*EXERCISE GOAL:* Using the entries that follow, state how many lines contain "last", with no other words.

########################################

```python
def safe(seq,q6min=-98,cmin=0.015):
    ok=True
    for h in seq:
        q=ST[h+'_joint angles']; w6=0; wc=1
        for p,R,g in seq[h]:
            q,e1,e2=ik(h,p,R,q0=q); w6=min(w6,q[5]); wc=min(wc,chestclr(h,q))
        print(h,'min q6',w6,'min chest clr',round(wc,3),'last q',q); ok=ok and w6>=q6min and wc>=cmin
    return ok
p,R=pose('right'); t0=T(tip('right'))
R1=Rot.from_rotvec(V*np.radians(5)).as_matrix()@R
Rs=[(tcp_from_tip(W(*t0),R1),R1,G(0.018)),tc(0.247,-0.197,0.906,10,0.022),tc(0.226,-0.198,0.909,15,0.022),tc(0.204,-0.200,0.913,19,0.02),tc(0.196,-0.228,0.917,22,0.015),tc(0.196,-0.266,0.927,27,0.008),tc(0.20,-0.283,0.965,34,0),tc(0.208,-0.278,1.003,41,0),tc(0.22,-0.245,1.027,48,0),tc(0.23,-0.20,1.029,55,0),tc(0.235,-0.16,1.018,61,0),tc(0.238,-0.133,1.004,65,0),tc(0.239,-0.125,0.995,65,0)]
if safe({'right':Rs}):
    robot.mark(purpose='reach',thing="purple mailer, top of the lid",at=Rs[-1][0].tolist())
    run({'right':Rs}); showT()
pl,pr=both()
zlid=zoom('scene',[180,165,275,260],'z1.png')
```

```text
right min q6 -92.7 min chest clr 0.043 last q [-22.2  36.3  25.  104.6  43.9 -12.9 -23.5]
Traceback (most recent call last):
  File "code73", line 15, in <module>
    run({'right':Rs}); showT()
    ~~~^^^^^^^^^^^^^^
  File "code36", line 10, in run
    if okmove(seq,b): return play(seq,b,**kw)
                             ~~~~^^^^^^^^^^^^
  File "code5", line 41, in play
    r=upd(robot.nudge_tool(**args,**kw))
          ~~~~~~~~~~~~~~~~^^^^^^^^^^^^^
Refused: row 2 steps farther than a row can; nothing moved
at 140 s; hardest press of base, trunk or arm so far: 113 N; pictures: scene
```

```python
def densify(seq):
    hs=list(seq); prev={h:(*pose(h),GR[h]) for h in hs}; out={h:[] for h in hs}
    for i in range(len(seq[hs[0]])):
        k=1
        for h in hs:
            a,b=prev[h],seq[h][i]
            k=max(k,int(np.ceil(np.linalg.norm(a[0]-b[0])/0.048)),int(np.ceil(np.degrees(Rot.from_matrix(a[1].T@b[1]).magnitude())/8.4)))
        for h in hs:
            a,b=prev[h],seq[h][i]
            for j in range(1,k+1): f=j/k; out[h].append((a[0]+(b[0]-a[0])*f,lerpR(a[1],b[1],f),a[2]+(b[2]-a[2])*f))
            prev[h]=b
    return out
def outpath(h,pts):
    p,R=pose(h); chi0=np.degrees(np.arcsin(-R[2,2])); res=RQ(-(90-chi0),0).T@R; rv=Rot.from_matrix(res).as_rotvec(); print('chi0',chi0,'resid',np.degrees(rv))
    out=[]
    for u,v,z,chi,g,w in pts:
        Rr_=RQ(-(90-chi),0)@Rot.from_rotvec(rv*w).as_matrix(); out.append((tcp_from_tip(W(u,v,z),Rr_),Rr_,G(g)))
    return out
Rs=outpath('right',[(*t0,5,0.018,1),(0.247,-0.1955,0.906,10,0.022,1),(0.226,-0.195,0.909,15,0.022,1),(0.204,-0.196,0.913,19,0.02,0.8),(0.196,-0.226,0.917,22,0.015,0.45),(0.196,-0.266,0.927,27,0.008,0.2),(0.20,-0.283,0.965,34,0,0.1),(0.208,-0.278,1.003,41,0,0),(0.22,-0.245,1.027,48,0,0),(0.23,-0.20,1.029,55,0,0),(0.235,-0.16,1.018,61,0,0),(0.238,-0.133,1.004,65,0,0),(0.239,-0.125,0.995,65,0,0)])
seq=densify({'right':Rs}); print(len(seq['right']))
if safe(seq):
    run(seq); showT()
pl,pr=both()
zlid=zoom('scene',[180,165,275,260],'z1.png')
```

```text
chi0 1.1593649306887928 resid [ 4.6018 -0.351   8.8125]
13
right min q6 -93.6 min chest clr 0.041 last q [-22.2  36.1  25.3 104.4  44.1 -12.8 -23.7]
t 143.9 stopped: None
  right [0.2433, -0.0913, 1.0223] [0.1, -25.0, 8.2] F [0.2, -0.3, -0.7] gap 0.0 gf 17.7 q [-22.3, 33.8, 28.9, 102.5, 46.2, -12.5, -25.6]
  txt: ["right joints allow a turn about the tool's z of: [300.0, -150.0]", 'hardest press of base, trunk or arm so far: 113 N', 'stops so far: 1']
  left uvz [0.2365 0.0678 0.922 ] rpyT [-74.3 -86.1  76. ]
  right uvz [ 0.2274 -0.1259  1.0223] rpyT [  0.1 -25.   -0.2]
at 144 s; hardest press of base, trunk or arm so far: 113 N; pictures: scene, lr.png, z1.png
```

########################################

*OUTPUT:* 4